UASM supports generated RIP-rel addressing but it also generates unnecessary COFF relocation in some cases. Consider rip-rel.asm:
.code
lea rax, [lbl]
nop
lbl:
nop
end
Assemble with: uasm64.exe -win64 -Fl rip_rel.asm
You get:
UASM v2.49, Jun 21 2019, Masm-compatible assembler.
rip_rel.asm
.code
00000000 488D0500000000 lea rax, [lbl]
00000007 90 nop
00000008 lbl:
00000008 90 nop
end
The code 488D0500000000 means LEA RAX, [RIP+0]. Why zero? This is because it is relocated by COFF relocation REL32. You can use dumpbin to see it:
RELOCATIONS #1
Symbol Symbol
Offset Type Applied To Index Name
-------- ---------------- ----------------- -------- ------
00000003 REL32 00000000 6 lbl
In this case, the COFF relocation is unnecessary because the distance of the instruction from the label is known to UASM. Do you know any trick how to get rid of the COFF relocation?

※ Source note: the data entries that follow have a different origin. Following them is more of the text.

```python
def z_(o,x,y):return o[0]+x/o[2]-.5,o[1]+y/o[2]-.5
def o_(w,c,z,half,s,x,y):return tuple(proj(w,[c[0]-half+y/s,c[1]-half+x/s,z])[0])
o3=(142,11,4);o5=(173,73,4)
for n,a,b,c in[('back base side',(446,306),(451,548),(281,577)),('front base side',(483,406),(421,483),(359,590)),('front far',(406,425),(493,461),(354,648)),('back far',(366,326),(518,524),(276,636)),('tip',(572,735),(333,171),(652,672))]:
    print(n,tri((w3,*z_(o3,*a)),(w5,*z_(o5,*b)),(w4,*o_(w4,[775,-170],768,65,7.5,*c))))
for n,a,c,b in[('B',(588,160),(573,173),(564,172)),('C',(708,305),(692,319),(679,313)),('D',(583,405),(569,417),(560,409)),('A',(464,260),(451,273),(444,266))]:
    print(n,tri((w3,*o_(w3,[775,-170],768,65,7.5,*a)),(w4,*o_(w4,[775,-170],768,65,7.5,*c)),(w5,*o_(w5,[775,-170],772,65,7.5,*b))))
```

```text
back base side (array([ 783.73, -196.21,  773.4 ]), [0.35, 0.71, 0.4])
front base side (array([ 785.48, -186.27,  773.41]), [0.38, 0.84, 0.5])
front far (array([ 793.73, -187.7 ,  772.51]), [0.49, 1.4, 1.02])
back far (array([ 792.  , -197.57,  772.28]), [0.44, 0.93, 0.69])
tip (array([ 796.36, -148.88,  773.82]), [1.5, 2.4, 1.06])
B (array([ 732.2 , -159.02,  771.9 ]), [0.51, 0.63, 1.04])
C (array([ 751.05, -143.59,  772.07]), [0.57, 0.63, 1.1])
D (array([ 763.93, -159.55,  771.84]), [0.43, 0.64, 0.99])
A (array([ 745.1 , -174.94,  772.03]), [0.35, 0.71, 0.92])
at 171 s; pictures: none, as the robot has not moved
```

The only solution seems to be manual RIP-rel addressing but I can't use it unfortunately:
.code
lea rax, [rip+(lbl-next)]
next:
nop
lbl:
nop
end
Listing file:
.code
00000000 488D0501000000 lea rax, [rip+(lbl-next)]
00000007 next:
00000007 90 nop
00000008 lbl:
00000008 90 nop
end
The code 488D0501000000 means LEA RAX, [RIP+1] and no COFF relocation is involved.
I could use a macro similar to the following:
RIPREL MACRO lbl:REQ
EXITM <(type lbl) ptr [rip + (lbl-end_of_current_instruction)]
ENDM
mov bl, [RIPREL(a_label)]
The problem here is the "end_of_current_instruction". As far as I know, there's no UASM symbol that would represent that.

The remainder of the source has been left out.